Die Truppen von Syriens Machthaber Bashar al-Assad sind nach Einschätzung des deutschen Bundesnachrichtendienstes (BND) so stark wie lange nicht. Das berichtet das Nachrichtenportal "Spiegel Online" am Mittwoch. BND-Präsident Gerhard Schindler habe in einer geheimen Sitzung ausgewählte Sicherheitspolitiker von seiner Einschätzung unterrichtet. 

Noch Mitte März hatte Schindler in einem Interview gesagt, eine Niederlage Assads sei sicher. Zwar könne kein Datum genannt werde, "aber für uns steht fest, das Regime Assad wird am Ende verlieren". Inzwischen würden die Regierungstruppen aber wieder über funktionierende Nachschubwege für Waffen verfügen, auch die Versorgung mit Treibstoff für Panzer und Flugzeuge laufe wieder, sagte Schindler nun laut "Spiegel Online". Zwar habe der syrische Staatschef kaum Chancen, die Aufständischen zu besiegen, er könne sie aber in Schach halten und sogar verlorenen Boden zurückgewinnen. Erfolgreiche Offensiven der Regierungstruppen gegen Einheiten der Rebellen seien jederzeit möglich.

Die Regierungstruppen haben jüngst mit Unterstützung der libanesischen Hisbollah-Miliz im Westen des Landes eine Großoffensive gegen die Stadt Al-Qusayr  begonnen, die seit mehr als einem Jahr von den Rebellen gehalten wurde. Die Großstädte Damaskus, Aleppo und Homs sind zwar weiterhin umkämpft, doch konnten die Aufständischen hier zuletzt kaum Boden gutmachen. Auch in den ländlichen Gebieten gelangen den Rebellen in den vergangenen Monaten kaum Erfolge.

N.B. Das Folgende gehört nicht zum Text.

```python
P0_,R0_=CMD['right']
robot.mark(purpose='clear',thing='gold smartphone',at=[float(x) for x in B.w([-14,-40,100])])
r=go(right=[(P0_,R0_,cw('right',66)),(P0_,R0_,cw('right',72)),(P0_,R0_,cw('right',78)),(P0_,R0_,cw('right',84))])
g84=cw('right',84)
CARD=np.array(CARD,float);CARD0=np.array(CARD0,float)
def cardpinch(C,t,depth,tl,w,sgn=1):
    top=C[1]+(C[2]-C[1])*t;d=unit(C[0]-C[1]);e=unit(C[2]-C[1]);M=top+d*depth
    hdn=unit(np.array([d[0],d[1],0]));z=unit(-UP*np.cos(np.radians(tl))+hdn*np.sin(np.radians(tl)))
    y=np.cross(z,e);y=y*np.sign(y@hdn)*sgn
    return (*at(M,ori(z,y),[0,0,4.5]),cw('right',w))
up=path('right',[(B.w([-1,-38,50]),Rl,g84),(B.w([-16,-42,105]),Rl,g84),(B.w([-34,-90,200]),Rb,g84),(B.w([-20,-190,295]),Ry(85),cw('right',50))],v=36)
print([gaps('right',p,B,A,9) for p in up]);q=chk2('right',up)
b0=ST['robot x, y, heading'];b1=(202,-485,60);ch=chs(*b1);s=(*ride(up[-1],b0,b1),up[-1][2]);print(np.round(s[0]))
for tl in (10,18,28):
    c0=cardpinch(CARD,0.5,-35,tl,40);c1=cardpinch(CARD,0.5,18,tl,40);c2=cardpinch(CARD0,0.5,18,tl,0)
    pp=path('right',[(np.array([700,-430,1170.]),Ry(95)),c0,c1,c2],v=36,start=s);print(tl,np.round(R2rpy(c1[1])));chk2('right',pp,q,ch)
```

Aufständische schwächen sich selbst

Laut Schindler schwächen sich die Aufständischen durch interne Machtkämpfe selbst. Es gebe keine funktionierende Befehlskette zwischen den ernannten Oppositionsführern im Ausland und den Milizen in Syrien. Die Kämpfer erkennen die politische Führung nach Einschätzung des BND nicht an.

Zudem hätten die Regierungstruppen mittlerweile fast alle Nachschubwege gekappt. Der BND erwartet laut "Spiegel Online", dass die Regierungstruppen 2013 weitere Regionen des Landes zurückerobern könnten. Setze sich der Konflikt wie in den vergangenen Wochen fort, könne die Regierung bis Ende des Jahres die Kontrolle über den gesamten Süden Syriens wiedererlangen. Den Aufständischen bleibe dann nur der Norden als Rückzugsgebiet.